“It is the voice of the characters, the kindness of strangers, and the ingenuity and determination of our protagonist against terrible forces that make this story sing.” — San Francisco Chronicle on Tucker’s debut, The Clay Girl
From the author of the Indie Next List pick The Clay Girl comes a deeply moving novel about the resilience of a remarkable young woman unraveling the mystery of a missing friend while struggling to grow past the trauma of her calamitous upbringing.
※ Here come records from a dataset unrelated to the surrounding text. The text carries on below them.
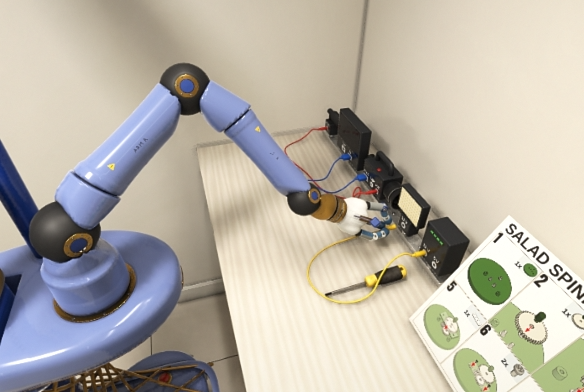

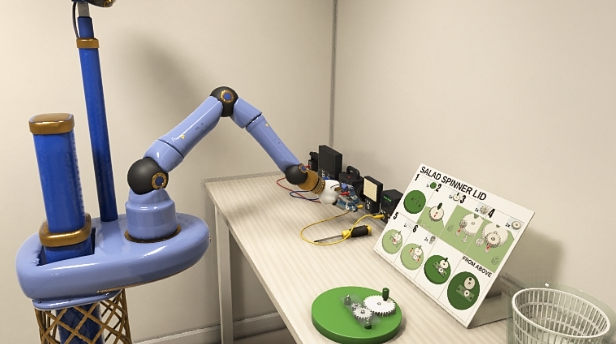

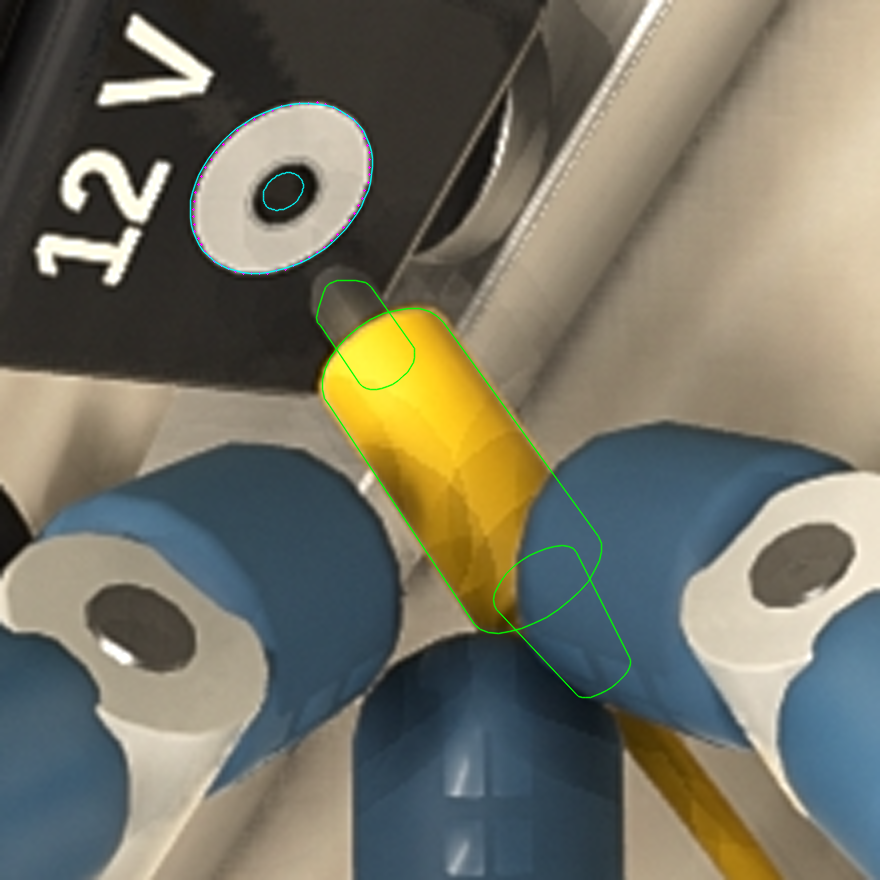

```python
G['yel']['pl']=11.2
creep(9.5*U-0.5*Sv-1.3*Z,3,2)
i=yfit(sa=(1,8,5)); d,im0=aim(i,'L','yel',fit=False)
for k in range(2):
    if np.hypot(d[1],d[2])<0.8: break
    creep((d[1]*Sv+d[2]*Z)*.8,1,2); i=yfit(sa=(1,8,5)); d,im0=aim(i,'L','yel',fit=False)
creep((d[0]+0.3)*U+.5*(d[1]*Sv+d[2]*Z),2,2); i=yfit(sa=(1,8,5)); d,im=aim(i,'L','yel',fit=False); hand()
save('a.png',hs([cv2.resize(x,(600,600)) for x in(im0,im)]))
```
From the waning flower-power ’60s in Toronto through her East Coast university years, Ari fights to discover who she is and what it means to be the child of an addicted mother and depraved father. When her friend Natasha, the perfect girl from the nicest family, suddenly vanishes, Ari sets out to find out what has happened to her — are her troubled parents to blame?
With wit, tenacity, and the incessant meddling of Jasper — the seahorse in her head — Ari rides turbulent waves of devilry and discovery, calamity and creation, abandonment and atonement on a journey to find her true self, and to find Natasha.
Cracked Pots is a story about a girl broken by both cruelty and truth. It is a revelation that destiny is shaped in clay, not stone. It is also a celebration of rising after the blows, gathering the fragments, and piecing together a remarkable life through creativity, kindness, and belonging.
Sales and Market Bullets
- For readers of Kristin Hannah and Barbara Kingsolver.
- Heather Tucker’s debut, The Clay Girl, was an Indie Next List pick in 2016 and received lots of love from independent booksellers across North America.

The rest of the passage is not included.